・プラチナ系抗がん剤治療後のHER2陽性進行性肺腺がん患者が対象の第2相試験
・Pyrotinib単剤療法の有効性・安全性を比較検証
・客観的奏効率は30.0%、無増悪生存期間は6.9ヵ月を示した
2020年7月2日、医学誌『Journal of Clinical Oncology』にてプラチナ系抗がん剤治療後のHER2陽性進行性肺腺がん患者に対する経口チロシンキナーゼ阻害薬であるPyrotinib単剤療法の有効性、安全性を検証した第2相試験(NCT02834936)の結果がShanghai Pulmonary HospitalのCaicun Zhou氏らにより公表された。
本試験は、プラチナ系抗がん剤治療後のステージIIIbまたはIV期のHER2陽性進行性肺腺がん患者に対して21日を1サイクルとして1日1回Pyrotinib 400mg単剤療法と投与し、主要評価項目として客観的奏効率(ORR)を検証した多施設共同非盲検下単群の第2相試験である。
肺腺がん患者の中でHER2陽性割合は1~4%程度である。現在、HER2陽性非小細胞肺がんに対しては抗HER2抗体チューブリン重合阻害剤複合体トラスツズマブ エムタンシン(商品名カドサイラ)が推奨されているが、HER2陽性進行性肺腺がんに対する標準治療は存在しない。
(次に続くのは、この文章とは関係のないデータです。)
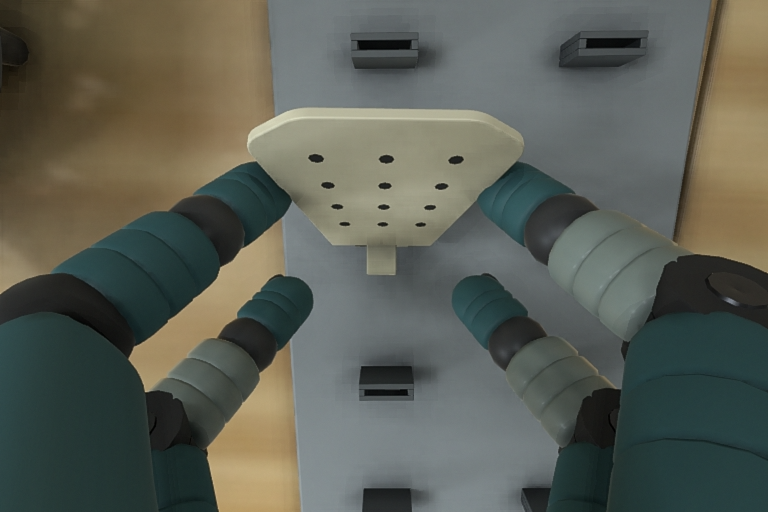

以上の背景より、基礎試験にて抗腫瘍効果が確認されているチロシンキナーゼ阻害薬であるPyrotinib単剤療法の有用性を検証する目的で本試験が開始された。
本試験に登録された患者の背景としてステージIVが96.7%(N=58人/60人)、前治療で少なくとも2ラインの化学療法を受けていた人は41.7%(N=25人/60人)であった。
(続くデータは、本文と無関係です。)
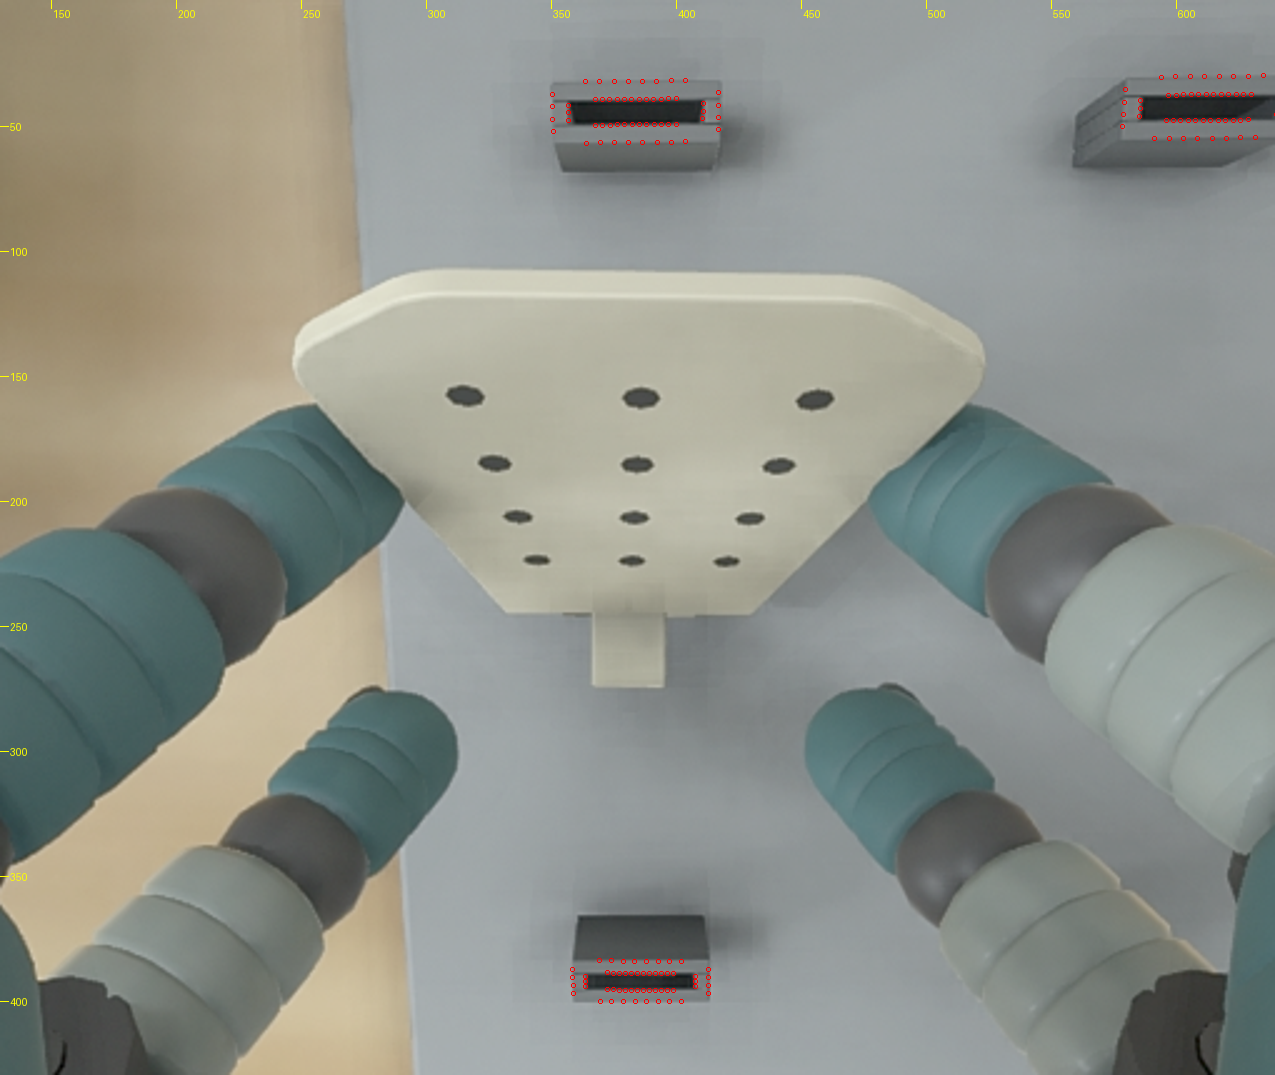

以上の背景を有する患者において主要評価項目である客観的奏効率(ORR)は30.0%(95%信頼区間:18.8%-43.2%)を示した。また、転移別の客観的奏効率(ORR)は中枢神経系(CNS)転移あり群25.0%に対してなし群31.3%と同等であった。
副次評価項目である無増悪生存期間(PFS)中央値は6.9ヵ月(95%信頼区間:5.5-8.3ヵ月)、全生存期間(OS)中央値は14.4ヵ月(95%信頼区間:12.3-21.3ヵ月)、奏効持続期間(DOR)中央値は6.9ヵ月(95%信頼区間:4.9-11.1ヵ月)を示した。
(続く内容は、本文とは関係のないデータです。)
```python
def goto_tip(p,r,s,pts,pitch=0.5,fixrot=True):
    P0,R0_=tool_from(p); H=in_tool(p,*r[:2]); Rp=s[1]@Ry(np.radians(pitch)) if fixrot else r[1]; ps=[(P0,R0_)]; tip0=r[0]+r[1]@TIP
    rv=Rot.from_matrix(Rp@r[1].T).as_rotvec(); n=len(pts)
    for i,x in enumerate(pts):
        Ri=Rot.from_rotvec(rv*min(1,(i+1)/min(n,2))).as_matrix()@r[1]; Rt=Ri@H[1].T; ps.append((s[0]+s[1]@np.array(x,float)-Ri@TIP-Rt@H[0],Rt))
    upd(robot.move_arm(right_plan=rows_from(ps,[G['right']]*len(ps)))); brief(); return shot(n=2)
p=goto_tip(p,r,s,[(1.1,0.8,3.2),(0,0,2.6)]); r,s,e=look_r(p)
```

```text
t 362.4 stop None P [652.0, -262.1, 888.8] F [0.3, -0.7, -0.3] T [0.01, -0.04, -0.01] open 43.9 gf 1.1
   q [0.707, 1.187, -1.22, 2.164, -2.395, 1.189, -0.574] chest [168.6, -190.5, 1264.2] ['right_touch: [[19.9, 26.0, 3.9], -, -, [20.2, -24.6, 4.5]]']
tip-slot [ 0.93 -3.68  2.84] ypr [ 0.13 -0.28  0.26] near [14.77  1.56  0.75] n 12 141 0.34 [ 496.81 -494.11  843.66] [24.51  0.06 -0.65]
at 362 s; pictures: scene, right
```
安全性として、グレード3~4の治療関連有害事象(TRAE)発症率は28.3%を示し、最も多くの患者で確認されたのは下痢20.0%(すべてグレード3)であった。
以上の第2相試験の結果より、Caicun Zhou氏らは「プラチナ系抗がん剤治療後のHER2陽性進行性肺腺がん患者に対するPyrotinib単剤療法は、良好な抗腫瘍効果を示し、忍容性も問題ありませんでした」と結論を述べている。